I blink at him in surprise. His mood seems dark, but he’s…going to let me join him hunting? “Really? Just like that?”

“Provided…” He pauses and gives me another heated look.

“Oh, here we go,” I mutter, then wave at him to continue. There is always a catch, isn’t there? “Lay it on me.”

“I will take you hunting if you lay with me tonight as mates do.”

“If you think I’m going to bone you for the privilege of hunting–”

“Not sex. Boning?” He looks at me curiously. “Not boning. Just touching. Holding each other.”

My guilty little heart twitches again. He’s lonely. God, I am such a dick. Poor Raahosh, to get stuck with the most stubborn woman ever. I soften. “I can handle that, I think.”

Raahosh gives me a silent nod, and then straightens. “We should clean the cave and prepare for the hunt tomorrow if we will be out.”

“Let’s do it,” I say, hiding my excitement. Truth is, I’m a little nervous and fluttery at the thought of sleeping in his arms tonight and letting him touch me. My mind goes back to the fierce pussy-licking from earlier and a pulse of need rocks through me. My cootie immediately starts purring so loud it sounds like a chainsaw. Dammit, cootie. Show some restraint, girl.

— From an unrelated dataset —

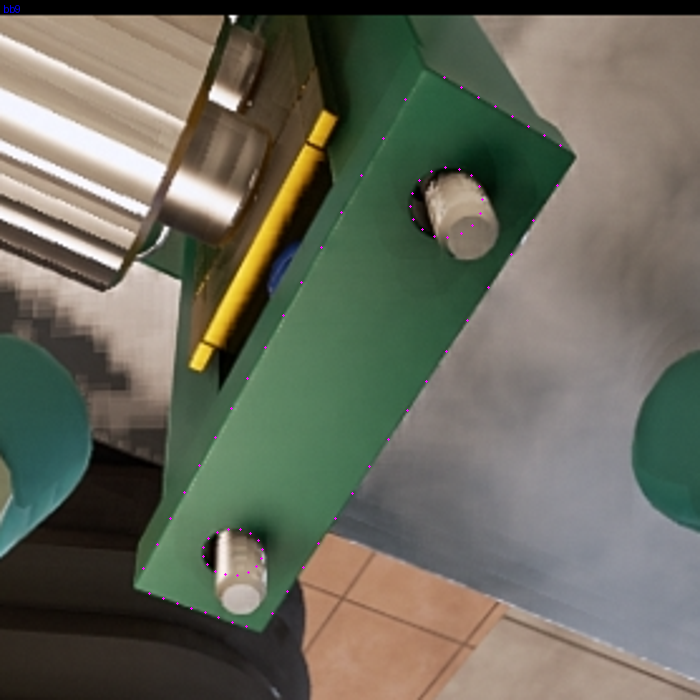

We putter around the cave for the next few hours and it’s surprisingly companionable. Raahosh makes me a pair of shoes with some scraped leather hides he’s been saving for the past few days. I knew he’d treated them with a mash of innards and crap he’d used from the critters themselves, and the results were a tough leather with a bit of fur on the inside to keep my feet warm. They are little more than mittens for my feet with drawstrings at the ankles, but I’m pleased with them nevertheless. I work on my bow, and when I tell Raahosh about the kind of material I need for the bowstring, he produces something from his traveling pack that’s a lot like a thick twine. I string my bow and hope for the best, and then set about making arrows. I have to use bone for those, and the ribs and wing-bones from something unnameable that looks like an ostrich with shorter legs — four of them, mind you — ends up being perfect. I now have arrows that are a little bit shorter than I am used to, but lightweight and deadly as needles at the tip after a good sharpening. I sharpen and fletch my arrows for what feels like hours, until the fire dies down and I’m nodding off with the knife in my hand.

Raahosh takes the arrow from my grip as I struggle to stay awake. “It is time to sleep,” he tells me.